Electronics Arts Inc. is offering owners of its two biggest sports games a free upgrade to versions for the new consoles. As for next year’s games, the company will outline pricing in six to nine months, said Blake Jorgensen, the chief finance and operating officer. “We are going through our key sports titles,” he said. “What we do know is that the cost of building games continues to go up.”
Sony executives have been deliberating over a price increase for some time, said people familiar with the discussions. A spokeswoman for Sony said the company is selling titles at launch for as little as $50 and the “biggest games” for $70. She said the higher price is “reflective of the growing development resources needed for these ambitious games.”
“We don’t have a pricing strategy”
Game companies argue prices haven’t kept pace with the cost of other media like a movie ticket, Netflix or cable television, said Yoshio Osaki, the head of IDG Consulting Inc., which works with most major publishers. Since 2005, the cost to develop a game has tripled or quadrupled, he said.
“Not all publishers will launch next-gen games at $70,” Osaki wrote in an email. “However, we do anticipate that a growing percentage of games will launch at $70, but not all at once and not uniformly across every publisher or every game franchise.”
Capcom Co., the Japanese publisher of Resident Evil and Street Fighter, won’t release software for the new systems until next year. But like other companies, Capcom said it’s taking a “title-by-title” approach. “We believe game software’s price should be determined by how much money consumers are willing to pay for the quality, not by how much money we spend to make that game,” said Kenkichi Nomura, the chief financial officer.
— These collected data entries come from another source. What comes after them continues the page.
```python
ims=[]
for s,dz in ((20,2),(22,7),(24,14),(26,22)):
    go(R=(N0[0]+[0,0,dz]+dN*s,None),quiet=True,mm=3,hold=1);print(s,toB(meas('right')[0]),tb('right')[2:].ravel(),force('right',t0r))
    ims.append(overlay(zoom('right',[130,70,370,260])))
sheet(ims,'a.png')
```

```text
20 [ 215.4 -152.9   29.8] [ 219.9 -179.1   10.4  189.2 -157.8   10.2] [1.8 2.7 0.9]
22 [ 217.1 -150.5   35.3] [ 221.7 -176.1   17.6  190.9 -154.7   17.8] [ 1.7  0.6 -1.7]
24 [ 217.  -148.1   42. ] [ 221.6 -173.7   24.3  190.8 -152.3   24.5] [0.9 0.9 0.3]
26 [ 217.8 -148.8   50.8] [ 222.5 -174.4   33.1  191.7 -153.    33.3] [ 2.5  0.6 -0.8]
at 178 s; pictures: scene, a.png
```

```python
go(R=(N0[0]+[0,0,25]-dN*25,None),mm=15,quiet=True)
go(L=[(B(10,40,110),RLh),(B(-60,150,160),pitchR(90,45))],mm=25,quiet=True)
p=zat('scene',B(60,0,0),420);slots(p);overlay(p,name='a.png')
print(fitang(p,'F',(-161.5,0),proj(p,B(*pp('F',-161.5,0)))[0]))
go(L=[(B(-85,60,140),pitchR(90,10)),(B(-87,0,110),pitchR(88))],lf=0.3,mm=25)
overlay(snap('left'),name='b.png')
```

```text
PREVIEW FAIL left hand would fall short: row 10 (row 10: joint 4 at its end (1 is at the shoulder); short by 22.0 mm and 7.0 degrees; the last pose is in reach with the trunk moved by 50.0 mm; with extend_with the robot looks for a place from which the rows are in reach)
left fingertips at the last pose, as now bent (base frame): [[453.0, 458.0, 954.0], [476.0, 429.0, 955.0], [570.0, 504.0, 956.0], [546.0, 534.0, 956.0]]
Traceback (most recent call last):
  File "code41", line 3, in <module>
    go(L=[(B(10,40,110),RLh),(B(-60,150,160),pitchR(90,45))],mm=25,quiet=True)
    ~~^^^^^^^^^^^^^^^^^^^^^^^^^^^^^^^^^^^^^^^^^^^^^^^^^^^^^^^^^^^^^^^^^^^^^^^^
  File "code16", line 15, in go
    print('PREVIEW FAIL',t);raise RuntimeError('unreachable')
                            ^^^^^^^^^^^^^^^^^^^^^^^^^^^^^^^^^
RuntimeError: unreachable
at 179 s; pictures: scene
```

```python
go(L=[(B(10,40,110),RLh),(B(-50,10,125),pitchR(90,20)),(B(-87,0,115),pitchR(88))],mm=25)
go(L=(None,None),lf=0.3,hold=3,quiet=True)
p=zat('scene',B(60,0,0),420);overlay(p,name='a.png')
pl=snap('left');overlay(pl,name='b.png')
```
Games published by Microsoft or Sony are more likely to undercut the competition in order to drive hardware sales, said David Cole, an analyst at DFC Intelligence. They have already taken that approach with Halo Infinite and Spider-Man: Miles Morales, two of the most anticipated games for each system and priced at $60 apiece. In time, when more titles are competing for gamers’ wallets, prices could inch back down, Cole said, but the $70 game is here to stay: “Consumers will definitely pay in the short term.”